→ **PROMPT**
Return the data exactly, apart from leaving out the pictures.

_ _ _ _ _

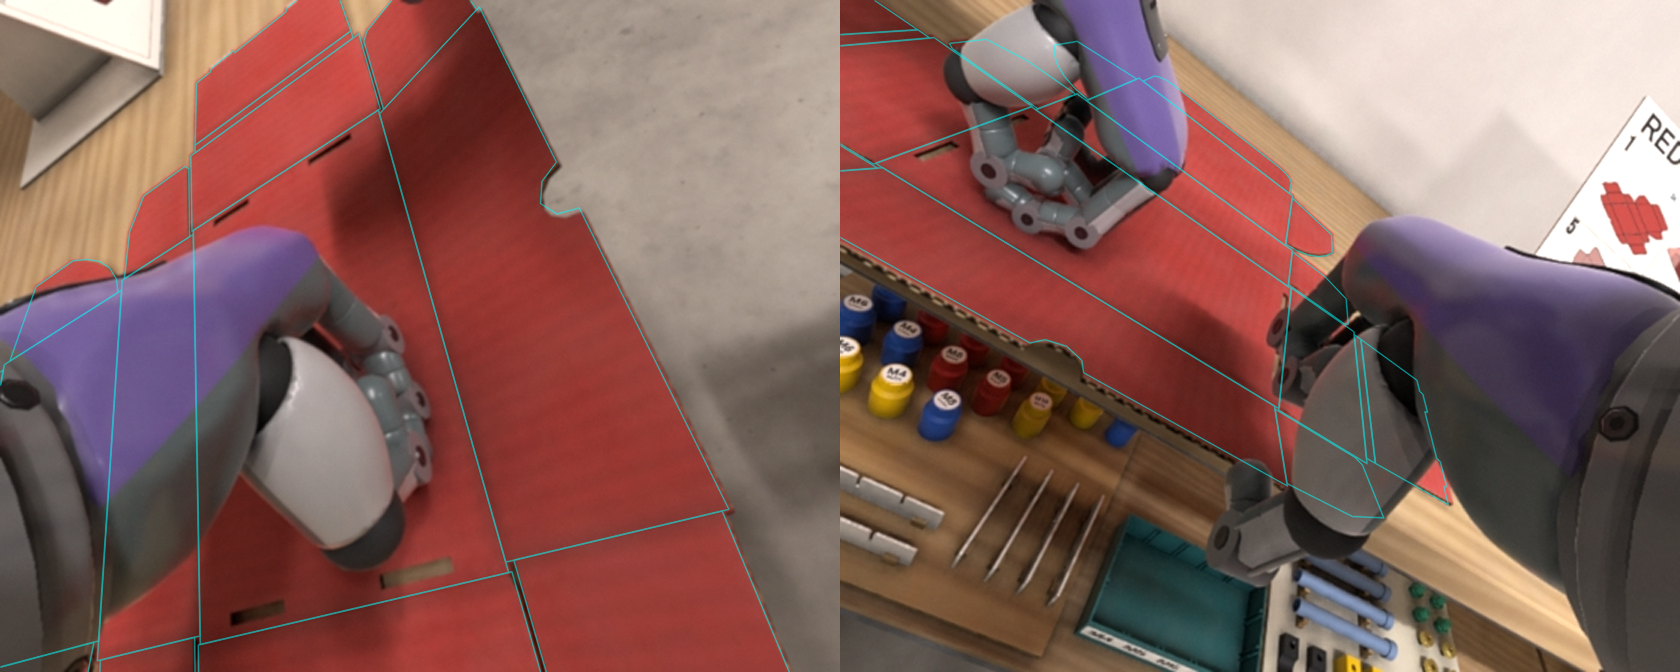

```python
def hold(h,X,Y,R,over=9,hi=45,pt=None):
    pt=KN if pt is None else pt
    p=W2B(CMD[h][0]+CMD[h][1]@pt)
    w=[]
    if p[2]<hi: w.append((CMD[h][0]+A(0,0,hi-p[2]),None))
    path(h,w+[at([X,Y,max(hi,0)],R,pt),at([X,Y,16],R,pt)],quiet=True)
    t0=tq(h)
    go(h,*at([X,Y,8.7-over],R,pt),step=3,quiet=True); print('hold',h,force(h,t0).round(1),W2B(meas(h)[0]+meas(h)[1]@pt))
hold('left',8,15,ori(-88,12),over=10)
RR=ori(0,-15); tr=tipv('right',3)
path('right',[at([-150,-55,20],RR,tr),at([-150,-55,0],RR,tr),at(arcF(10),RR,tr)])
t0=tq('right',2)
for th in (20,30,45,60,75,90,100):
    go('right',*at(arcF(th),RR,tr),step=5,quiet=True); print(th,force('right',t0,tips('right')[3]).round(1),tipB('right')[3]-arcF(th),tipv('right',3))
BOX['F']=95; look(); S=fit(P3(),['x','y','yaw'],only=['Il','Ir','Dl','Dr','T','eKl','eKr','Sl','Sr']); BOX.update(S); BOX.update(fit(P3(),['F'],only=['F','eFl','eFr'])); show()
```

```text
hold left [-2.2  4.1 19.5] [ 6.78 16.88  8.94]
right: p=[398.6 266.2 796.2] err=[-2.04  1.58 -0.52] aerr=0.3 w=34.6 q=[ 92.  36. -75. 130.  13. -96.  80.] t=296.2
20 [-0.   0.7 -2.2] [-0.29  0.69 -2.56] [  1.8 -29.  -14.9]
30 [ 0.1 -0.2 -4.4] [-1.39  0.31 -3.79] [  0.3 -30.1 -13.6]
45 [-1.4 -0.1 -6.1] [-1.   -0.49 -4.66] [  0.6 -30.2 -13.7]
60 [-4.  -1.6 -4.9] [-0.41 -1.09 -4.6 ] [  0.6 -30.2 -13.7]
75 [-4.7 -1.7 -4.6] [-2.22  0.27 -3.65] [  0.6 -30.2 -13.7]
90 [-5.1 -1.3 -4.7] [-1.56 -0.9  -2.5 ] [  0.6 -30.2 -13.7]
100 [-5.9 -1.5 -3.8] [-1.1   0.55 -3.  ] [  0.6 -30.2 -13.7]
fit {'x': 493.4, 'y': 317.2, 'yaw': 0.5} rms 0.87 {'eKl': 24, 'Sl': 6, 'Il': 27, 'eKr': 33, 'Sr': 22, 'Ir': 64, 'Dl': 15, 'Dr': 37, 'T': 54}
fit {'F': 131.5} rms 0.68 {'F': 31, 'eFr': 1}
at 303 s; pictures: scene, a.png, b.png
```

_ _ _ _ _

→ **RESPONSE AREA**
```python
def hold(h,X,Y,R,over=9,hi=45,pt=None):
    pt=KN if pt is None else pt
    p=W2B(CMD[h][0]+CMD[h][1]@pt)
    w=[]
    if p[2]<hi: w.append((CMD[h][0]+A(0,0,hi-p[2]),None))
    path(h,w+[at([X,Y,max(hi,0)],R,pt),at([X,Y,16],R,pt)],quiet=True)
    t0=tq(h)
    go(h,*at([X,Y,8.7-over],R,pt),step=3,quiet=True); print('hold',h,force(h,t0).round(1),W2B(meas(h)[0]+meas(h)[1]@pt))
hold('left',8,15,ori(-88,12),over=10)
RR=ori(0,-15); tr=tipv('right',3)
path('right',[at([-150,-55,20],RR,tr),at([-150,-55,0],RR,tr),at(arcF(10),RR,tr)])
t0=tq('right',2)
for th in (20,30,45,60,75,90,100):
    go('right',*at(arcF(th),RR,tr),step=5,quiet=True); print(th,force('right',t0,tips('right')[3]).round(1),tipB('right')[3]-arcF(th),tipv('right',3))
BOX['F']=95; look(); S=fit(P3(),['x','y','yaw'],only=['Il','Ir','Dl','Dr','T','eKl','eKr','Sl','Sr']); BOX.update(S); BOX.update(fit(P3(),['F'],only=['F','eFl','eFr'])); show()
```

```text
hold left [-2.2  4.1 19.5] [ 6.78 16.88  8.94]
right: p=[398.6 266.2 796.2] err=[-2.04  1.58 -0.52] aerr=0.3 w=34.6 q=[ 92.  36. -75. 130.  13. -96.  80.] t=296.2
20 [-0.   0.7 -2.2] [-0.29  0.69 -2.56] [  1.8 -29.  -14.9]
30 [ 0.1 -0.2 -4.4] [-1.39  0.31 -3.79] [  0.3 -30.1 -13.6]
45 [-1.4 -0.1 -6.1] [-1.   -0.49 -4.66] [  0.6 -30.2 -13.7]
60 [-4.  -1.6 -4.9] [-0.41 -1.09 -4.6 ] [  0.6 -30.2 -13.7]
75 [-4.7 -1.7 -4.6] [-2.22  0.27 -3.65] [  0.6 -30.2 -13.7]
90 [-5.1 -1.3 -4.7] [-1.56 -0.9  -2.5 ] [  0.6 -30.2 -13.7]
100 [-5.9 -1.5 -3.8] [-1.1   0.55 -3.  ] [  0.6 -30.2 -13.7]
fit {'x': 493.4, 'y': 317.2, 'yaw': 0.5} rms 0.87 {'eKl': 24, 'Sl': 6, 'Il': 27, 'eKr': 33, 'Sr': 22, 'Ir': 64, 'Dl': 15, 'Dr': 37, 'T': 54}
fit {'F': 131.5} rms 0.68 {'F': 31, 'eFr': 1}
at 303 s; pictures: scene, a.png, b.png
```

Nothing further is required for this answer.